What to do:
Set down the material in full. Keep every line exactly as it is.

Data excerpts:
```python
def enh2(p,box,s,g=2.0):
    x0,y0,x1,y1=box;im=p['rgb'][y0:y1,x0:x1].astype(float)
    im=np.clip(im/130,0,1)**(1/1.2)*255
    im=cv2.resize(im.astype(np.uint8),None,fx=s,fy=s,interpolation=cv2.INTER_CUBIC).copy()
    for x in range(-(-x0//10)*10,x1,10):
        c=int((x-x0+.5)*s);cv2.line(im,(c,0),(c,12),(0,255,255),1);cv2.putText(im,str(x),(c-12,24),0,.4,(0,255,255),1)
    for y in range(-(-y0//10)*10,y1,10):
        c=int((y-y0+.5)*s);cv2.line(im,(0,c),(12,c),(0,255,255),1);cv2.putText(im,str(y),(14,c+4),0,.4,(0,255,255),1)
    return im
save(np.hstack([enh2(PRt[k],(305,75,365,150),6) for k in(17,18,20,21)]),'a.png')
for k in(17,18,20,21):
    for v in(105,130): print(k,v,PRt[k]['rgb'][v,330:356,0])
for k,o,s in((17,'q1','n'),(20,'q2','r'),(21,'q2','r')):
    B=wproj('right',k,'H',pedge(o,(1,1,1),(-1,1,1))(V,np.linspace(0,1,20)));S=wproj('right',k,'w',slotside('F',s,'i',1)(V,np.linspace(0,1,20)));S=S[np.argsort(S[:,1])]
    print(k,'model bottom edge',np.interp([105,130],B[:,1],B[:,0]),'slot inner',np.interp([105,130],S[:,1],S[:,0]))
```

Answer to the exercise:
```python
def enh2(p,box,s,g=2.0):
    x0,y0,x1,y1=box;im=p['rgb'][y0:y1,x0:x1].astype(float)
    im=np.clip(im/130,0,1)**(1/1.2)*255
    im=cv2.resize(im.astype(np.uint8),None,fx=s,fy=s,interpolation=cv2.INTER_CUBIC).copy()
    for x in range(-(-x0//10)*10,x1,10):
        c=int((x-x0+.5)*s);cv2.line(im,(c,0),(c,12),(0,255,255),1);cv2.putText(im,str(x),(c-12,24),0,.4,(0,255,255),1)
    for y in range(-(-y0//10)*10,y1,10):
        c=int((y-y0+.5)*s);cv2.line(im,(0,c),(12,c),(0,255,255),1);cv2.putText(im,str(y),(14,c+4),0,.4,(0,255,255),1)
    return im
save(np.hstack([enh2(PRt[k],(305,75,365,150),6) for k in(17,18,20,21)]),'a.png')
for k in(17,18,20,21):
    for v in(105,130): print(k,v,PRt[k]['rgb'][v,330:356,0])
for k,o,s in((17,'q1','n'),(20,'q2','r'),(21,'q2','r')):
    B=wproj('right',k,'H',pedge(o,(1,1,1),(-1,1,1))(V,np.linspace(0,1,20)));S=wproj('right',k,'w',slotside('F',s,'i',1)(V,np.linspace(0,1,20)));S=S[np.argsort(S[:,1])]
    print(k,'model bottom edge',np.interp([105,130],B[:,1],B[:,0]),'slot inner',np.interp([105,130],S[:,1],S[:,0]))
```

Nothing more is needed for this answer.